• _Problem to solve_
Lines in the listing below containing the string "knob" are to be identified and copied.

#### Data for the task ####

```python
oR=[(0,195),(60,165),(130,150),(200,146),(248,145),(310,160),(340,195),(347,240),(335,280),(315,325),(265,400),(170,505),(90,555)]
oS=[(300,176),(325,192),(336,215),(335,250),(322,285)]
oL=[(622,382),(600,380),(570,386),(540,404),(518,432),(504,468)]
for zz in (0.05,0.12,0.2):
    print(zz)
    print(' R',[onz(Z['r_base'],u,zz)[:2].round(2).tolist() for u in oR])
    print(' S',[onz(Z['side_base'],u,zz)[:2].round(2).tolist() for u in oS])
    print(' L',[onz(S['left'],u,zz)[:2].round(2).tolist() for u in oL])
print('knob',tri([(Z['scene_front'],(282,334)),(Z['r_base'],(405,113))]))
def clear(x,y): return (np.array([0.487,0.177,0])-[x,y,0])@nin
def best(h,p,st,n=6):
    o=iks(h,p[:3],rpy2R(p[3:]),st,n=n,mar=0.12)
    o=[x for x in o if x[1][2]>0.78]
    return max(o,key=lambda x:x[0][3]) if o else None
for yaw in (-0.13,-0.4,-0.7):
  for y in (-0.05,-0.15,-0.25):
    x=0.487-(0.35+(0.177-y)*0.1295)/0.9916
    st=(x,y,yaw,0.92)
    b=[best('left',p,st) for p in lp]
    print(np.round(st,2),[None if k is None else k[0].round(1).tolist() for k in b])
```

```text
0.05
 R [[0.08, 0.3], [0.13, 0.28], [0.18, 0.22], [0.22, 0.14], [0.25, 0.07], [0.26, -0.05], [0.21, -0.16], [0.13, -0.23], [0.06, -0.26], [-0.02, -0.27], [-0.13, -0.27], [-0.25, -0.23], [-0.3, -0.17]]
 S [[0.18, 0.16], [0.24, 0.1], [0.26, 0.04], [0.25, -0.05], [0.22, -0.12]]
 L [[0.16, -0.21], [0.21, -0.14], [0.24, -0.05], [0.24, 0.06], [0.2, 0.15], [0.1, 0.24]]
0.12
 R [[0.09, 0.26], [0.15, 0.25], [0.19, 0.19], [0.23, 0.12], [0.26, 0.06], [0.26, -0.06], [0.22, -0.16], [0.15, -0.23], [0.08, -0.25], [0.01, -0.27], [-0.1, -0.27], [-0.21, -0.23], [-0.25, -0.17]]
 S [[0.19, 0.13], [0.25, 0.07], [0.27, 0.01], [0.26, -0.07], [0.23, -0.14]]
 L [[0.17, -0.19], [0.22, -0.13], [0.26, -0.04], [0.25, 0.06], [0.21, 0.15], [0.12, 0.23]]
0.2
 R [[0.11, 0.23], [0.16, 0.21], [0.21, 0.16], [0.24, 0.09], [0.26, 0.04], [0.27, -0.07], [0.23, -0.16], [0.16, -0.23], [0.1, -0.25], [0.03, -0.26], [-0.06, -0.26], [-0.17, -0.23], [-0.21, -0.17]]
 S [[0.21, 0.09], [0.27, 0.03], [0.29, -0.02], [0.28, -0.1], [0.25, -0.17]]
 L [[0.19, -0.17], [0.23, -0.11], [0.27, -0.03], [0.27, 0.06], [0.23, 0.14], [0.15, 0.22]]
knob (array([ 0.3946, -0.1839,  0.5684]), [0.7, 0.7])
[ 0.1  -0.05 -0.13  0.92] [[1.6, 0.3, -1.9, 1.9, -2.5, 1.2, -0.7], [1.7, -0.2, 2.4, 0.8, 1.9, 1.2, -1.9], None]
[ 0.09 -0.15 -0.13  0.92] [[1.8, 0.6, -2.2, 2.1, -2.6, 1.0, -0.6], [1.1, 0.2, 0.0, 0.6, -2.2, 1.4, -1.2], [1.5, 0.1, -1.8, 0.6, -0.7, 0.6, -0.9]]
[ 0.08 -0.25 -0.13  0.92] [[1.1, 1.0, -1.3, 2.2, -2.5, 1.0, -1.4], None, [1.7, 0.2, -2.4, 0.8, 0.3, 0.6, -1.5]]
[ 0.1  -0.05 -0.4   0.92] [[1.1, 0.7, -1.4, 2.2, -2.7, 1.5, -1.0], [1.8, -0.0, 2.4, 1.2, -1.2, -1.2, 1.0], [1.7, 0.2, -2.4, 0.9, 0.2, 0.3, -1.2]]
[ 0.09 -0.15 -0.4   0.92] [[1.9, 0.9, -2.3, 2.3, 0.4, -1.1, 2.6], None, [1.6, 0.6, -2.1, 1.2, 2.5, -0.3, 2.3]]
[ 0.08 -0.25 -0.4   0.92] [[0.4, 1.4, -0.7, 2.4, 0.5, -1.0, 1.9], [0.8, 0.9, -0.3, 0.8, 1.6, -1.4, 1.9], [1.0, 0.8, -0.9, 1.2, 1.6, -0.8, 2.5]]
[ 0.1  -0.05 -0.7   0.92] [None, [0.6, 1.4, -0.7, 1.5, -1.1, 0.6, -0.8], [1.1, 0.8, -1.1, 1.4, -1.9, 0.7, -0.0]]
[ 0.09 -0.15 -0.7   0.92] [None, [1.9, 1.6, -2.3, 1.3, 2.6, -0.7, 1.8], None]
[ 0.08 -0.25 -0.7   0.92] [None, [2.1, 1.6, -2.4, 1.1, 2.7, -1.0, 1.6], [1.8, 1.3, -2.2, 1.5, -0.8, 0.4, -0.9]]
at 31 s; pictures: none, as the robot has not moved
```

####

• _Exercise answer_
print('knob',tri([(Z['scene_front'],(282,334)),(Z['r_base'],(405,113))]))
knob (array([ 0.3946, -0.1839,  0.5684]), [0.7, 0.7])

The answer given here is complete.